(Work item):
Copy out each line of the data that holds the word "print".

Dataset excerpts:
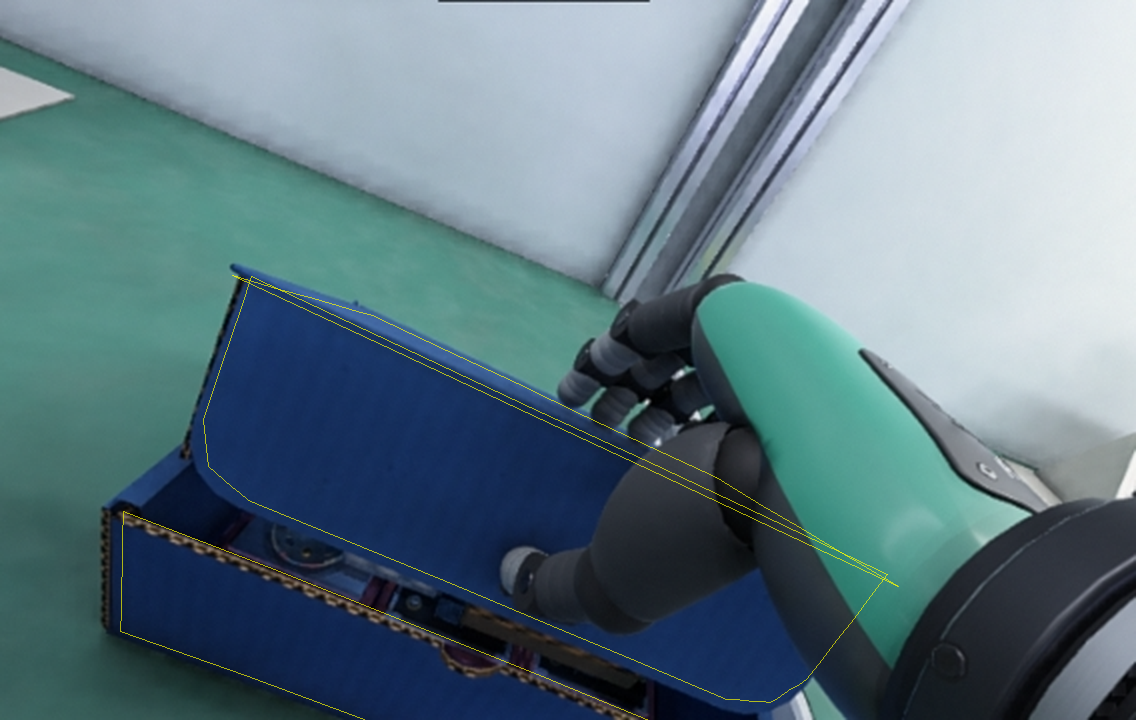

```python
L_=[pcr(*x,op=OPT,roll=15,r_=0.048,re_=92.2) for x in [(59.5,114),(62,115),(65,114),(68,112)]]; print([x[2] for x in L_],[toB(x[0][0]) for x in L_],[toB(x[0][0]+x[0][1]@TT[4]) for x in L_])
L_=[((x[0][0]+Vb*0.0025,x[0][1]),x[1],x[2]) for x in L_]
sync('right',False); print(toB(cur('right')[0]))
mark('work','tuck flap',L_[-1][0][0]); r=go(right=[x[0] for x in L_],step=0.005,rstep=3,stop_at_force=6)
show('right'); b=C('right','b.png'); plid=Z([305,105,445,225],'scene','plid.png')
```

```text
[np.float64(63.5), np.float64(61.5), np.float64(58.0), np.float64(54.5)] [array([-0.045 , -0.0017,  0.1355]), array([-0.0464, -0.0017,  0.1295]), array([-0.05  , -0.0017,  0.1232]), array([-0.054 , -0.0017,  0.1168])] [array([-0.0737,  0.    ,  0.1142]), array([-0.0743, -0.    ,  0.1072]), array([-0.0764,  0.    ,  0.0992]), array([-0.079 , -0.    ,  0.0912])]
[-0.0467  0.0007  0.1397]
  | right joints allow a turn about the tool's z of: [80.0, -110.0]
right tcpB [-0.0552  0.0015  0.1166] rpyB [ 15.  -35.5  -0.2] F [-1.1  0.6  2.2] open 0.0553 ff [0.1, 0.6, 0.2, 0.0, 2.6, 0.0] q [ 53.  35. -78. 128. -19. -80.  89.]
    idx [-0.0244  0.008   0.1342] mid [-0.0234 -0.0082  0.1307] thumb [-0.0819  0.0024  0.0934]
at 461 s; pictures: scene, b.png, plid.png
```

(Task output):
L_=[pcr(*x,op=OPT,roll=15,r_=0.048,re_=92.2) for x in [(59.5,114),(62,115),(65,114),(68,112)]]; print([x[2] for x in L_],[toB(x[0][0]) for x in L_],[toB(x[0][0]+x[0][1]@TT[4]) for x in L_])
sync('right',False); print(toB(cur('right')[0]))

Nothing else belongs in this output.